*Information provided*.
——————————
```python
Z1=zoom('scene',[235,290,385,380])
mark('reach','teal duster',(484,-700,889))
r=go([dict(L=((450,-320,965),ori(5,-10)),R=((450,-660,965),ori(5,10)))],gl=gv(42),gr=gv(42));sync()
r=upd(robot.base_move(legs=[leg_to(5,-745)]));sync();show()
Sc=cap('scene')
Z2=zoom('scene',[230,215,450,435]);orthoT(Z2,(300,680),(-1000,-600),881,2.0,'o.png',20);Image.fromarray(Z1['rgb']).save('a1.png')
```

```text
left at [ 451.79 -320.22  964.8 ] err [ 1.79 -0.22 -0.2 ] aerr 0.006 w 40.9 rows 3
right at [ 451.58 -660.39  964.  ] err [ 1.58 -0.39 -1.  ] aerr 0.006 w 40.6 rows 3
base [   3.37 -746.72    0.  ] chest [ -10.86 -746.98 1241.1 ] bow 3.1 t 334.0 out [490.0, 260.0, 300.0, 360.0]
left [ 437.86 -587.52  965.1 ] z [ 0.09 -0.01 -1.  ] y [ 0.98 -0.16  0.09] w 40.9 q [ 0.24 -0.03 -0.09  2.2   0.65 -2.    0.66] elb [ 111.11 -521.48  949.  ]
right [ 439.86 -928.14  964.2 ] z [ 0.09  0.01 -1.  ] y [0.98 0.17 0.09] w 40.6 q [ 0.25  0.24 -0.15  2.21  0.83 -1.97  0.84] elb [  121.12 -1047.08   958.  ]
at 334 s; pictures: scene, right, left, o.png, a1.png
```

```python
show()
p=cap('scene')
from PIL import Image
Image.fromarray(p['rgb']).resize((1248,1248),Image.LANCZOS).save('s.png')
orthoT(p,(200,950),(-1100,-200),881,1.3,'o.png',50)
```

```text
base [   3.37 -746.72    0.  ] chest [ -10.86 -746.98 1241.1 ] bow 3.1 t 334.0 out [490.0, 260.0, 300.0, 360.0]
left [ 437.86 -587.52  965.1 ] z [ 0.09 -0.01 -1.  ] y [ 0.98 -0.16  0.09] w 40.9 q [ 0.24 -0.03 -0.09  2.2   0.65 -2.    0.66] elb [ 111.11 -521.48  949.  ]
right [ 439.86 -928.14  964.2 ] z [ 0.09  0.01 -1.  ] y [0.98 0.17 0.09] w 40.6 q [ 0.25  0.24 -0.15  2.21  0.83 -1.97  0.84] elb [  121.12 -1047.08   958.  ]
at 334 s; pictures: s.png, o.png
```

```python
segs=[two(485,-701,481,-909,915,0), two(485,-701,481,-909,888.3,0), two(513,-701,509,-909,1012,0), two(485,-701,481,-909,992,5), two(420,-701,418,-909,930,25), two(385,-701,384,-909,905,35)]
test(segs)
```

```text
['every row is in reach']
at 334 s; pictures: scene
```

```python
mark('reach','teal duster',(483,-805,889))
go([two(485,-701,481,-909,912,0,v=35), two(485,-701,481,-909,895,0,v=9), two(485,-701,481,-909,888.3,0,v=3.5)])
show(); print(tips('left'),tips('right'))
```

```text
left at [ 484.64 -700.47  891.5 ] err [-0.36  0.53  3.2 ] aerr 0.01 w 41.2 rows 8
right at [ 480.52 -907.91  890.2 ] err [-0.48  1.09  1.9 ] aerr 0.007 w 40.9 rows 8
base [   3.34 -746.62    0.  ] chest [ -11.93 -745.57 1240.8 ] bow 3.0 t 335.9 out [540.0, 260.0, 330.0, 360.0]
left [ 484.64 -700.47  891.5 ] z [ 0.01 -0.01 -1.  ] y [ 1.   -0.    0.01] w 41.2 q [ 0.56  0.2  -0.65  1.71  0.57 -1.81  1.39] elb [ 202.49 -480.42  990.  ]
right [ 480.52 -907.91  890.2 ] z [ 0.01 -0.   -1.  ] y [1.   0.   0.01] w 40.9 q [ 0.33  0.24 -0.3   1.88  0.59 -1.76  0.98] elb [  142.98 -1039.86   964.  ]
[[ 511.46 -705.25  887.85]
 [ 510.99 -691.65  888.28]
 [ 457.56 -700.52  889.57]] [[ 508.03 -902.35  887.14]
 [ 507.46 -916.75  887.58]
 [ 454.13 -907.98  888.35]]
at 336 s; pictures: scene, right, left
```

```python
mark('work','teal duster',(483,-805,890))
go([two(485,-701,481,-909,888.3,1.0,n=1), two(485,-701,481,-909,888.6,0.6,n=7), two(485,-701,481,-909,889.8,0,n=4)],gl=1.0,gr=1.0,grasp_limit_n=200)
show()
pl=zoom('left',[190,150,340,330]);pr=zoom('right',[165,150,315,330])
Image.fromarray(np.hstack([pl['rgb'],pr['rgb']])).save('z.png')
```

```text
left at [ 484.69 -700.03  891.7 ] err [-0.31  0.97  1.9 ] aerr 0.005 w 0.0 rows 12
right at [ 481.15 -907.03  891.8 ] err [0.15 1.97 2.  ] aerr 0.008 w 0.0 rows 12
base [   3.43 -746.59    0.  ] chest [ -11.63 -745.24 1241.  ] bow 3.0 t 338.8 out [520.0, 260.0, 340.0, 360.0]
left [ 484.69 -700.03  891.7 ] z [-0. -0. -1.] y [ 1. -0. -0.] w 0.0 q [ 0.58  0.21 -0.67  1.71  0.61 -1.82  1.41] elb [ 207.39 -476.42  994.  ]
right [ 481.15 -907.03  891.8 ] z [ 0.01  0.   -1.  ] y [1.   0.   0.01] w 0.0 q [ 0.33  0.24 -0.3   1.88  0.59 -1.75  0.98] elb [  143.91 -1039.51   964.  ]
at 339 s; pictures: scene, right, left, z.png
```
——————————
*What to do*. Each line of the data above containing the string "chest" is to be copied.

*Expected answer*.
base [   3.37 -746.72    0.  ] chest [ -10.86 -746.98 1241.1 ] bow 3.1 t 334.0 out [490.0, 260.0, 300.0, 360.0]
base [   3.37 -746.72    0.  ] chest [ -10.86 -746.98 1241.1 ] bow 3.1 t 334.0 out [490.0, 260.0, 300.0, 360.0]
base [   3.34 -746.62    0.  ] chest [ -11.93 -745.57 1240.8 ] bow 3.0 t 335.9 out [540.0, 260.0, 330.0, 360.0]
base [   3.43 -746.59    0.  ] chest [ -11.63 -745.24 1241.  ] bow 3.0 t 338.8 out [520.0, 260.0, 340.0, 360.0]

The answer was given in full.